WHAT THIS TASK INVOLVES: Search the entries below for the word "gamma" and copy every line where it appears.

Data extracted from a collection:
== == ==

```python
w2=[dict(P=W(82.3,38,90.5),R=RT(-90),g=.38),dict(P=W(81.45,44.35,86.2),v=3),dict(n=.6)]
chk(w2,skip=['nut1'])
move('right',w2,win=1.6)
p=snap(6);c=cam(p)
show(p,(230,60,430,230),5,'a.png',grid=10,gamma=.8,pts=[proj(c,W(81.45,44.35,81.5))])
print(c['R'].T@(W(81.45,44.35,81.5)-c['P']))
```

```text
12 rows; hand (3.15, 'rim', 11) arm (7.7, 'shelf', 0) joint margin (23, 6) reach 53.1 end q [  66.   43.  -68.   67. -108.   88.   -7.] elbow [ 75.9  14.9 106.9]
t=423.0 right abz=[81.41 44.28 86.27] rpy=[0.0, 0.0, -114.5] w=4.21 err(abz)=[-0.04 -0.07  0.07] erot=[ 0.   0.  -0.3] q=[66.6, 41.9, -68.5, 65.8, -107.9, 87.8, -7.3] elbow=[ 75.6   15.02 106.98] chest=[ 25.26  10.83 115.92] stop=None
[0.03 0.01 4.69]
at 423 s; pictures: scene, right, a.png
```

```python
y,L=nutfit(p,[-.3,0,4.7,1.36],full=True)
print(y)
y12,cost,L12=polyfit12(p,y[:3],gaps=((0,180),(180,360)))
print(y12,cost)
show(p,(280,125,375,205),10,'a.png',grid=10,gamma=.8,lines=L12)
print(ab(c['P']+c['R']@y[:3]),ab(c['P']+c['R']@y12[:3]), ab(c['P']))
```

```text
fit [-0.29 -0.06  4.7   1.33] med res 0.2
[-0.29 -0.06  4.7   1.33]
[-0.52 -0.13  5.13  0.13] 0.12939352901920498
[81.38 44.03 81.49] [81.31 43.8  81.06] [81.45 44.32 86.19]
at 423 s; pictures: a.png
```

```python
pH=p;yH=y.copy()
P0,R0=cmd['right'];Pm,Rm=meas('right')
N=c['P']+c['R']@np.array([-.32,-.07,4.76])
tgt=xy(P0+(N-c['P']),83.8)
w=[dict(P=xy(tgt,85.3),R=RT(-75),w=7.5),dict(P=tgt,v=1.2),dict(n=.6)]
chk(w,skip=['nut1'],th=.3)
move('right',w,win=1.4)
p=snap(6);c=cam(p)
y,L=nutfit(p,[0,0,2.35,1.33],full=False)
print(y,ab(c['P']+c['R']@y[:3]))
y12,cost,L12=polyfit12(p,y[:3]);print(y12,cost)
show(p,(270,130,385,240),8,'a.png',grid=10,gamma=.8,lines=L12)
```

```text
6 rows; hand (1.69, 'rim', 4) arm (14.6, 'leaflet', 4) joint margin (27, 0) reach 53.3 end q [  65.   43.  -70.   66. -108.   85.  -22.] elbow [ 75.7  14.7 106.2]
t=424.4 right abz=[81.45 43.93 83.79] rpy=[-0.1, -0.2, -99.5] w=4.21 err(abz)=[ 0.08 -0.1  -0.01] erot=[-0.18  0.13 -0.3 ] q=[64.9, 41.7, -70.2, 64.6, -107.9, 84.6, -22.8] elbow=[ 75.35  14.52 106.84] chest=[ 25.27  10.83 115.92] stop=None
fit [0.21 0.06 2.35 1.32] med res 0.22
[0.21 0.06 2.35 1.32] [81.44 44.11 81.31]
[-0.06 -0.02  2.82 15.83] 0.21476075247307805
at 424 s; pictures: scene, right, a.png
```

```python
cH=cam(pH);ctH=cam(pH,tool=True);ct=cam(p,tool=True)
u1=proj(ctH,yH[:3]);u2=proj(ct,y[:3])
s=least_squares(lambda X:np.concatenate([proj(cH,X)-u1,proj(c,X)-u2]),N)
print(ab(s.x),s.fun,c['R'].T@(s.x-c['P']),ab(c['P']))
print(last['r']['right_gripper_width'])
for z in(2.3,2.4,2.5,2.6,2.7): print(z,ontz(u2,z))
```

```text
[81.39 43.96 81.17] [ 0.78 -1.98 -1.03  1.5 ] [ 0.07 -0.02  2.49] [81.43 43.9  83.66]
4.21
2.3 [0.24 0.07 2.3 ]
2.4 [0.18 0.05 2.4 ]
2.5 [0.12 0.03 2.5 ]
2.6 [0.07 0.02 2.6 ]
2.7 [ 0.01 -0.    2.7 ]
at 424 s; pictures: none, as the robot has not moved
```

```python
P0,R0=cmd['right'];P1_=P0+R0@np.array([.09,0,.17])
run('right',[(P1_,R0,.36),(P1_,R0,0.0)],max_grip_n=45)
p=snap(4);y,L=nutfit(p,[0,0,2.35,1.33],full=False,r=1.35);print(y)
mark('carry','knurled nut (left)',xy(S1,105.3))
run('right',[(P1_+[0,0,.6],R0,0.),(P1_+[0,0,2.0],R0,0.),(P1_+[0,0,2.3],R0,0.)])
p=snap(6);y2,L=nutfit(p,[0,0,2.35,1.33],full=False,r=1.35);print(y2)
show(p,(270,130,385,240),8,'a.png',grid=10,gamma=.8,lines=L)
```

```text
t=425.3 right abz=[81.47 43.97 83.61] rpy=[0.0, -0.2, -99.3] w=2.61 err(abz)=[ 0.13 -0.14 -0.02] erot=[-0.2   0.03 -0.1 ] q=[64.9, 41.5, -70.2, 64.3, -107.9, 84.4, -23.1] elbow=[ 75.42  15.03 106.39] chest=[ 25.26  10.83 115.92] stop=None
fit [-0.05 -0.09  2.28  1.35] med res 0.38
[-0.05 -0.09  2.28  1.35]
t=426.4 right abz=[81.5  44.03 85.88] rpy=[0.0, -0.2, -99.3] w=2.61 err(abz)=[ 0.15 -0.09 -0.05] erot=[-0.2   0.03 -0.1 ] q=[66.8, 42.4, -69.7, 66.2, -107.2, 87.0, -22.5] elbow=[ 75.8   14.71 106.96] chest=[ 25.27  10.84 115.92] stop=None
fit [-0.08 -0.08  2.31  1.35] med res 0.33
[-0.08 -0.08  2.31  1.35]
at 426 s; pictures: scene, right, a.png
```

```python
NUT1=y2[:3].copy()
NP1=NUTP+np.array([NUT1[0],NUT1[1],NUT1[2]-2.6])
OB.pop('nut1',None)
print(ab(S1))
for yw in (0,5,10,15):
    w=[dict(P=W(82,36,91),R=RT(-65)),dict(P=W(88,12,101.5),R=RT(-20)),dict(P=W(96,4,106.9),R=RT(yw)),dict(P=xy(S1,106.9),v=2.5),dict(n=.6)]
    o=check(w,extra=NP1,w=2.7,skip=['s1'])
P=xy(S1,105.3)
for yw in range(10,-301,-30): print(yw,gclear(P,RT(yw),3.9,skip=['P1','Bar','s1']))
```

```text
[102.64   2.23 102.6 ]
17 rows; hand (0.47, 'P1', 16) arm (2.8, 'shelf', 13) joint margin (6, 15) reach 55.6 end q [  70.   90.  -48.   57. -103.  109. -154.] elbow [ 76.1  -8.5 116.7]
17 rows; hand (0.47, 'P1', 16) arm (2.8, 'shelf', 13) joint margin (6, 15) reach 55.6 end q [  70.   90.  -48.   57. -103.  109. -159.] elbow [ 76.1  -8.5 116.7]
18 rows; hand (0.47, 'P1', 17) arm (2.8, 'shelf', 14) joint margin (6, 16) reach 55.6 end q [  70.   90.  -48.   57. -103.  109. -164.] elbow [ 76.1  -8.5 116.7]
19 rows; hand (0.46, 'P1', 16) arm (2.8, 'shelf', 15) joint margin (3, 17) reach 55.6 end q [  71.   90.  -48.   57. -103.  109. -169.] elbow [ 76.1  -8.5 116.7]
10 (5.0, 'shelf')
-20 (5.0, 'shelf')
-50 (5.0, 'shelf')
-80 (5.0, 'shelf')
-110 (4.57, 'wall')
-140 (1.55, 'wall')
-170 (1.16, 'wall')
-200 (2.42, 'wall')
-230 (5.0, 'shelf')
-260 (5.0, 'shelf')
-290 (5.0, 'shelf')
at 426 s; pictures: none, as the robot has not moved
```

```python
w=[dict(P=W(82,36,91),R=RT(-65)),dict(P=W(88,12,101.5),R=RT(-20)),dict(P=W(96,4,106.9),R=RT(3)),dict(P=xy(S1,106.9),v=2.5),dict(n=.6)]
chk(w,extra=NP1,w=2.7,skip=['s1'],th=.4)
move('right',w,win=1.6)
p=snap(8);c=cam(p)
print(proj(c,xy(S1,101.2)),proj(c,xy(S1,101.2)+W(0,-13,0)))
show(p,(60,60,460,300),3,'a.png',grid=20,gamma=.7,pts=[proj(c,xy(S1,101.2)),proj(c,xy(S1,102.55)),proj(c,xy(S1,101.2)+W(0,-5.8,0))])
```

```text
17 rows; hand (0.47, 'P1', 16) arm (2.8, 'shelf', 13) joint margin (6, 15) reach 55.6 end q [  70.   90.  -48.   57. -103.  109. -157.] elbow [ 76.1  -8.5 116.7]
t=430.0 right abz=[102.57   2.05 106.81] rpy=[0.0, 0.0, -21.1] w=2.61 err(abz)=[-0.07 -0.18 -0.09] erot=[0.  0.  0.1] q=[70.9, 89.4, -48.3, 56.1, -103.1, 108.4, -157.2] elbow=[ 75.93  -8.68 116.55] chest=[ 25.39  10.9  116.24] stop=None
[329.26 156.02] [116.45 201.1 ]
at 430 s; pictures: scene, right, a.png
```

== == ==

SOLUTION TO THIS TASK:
show(p,(230,60,430,230),5,'a.png',grid=10,gamma=.8,pts=[proj(c,W(81.45,44.35,81.5))])
show(p,(280,125,375,205),10,'a.png',grid=10,gamma=.8,lines=L12)
show(p,(270,130,385,240),8,'a.png',grid=10,gamma=.8,lines=L12)
show(p,(270,130,385,240),8,'a.png',grid=10,gamma=.8,lines=L)
show(p,(60,60,460,300),3,'a.png',grid=20,gamma=.7,pts=[proj(c,xy(S1,101.2)),proj(c,xy(S1,102.55)),proj(c,xy(S1,101.2)+W(0,-5.8,0))])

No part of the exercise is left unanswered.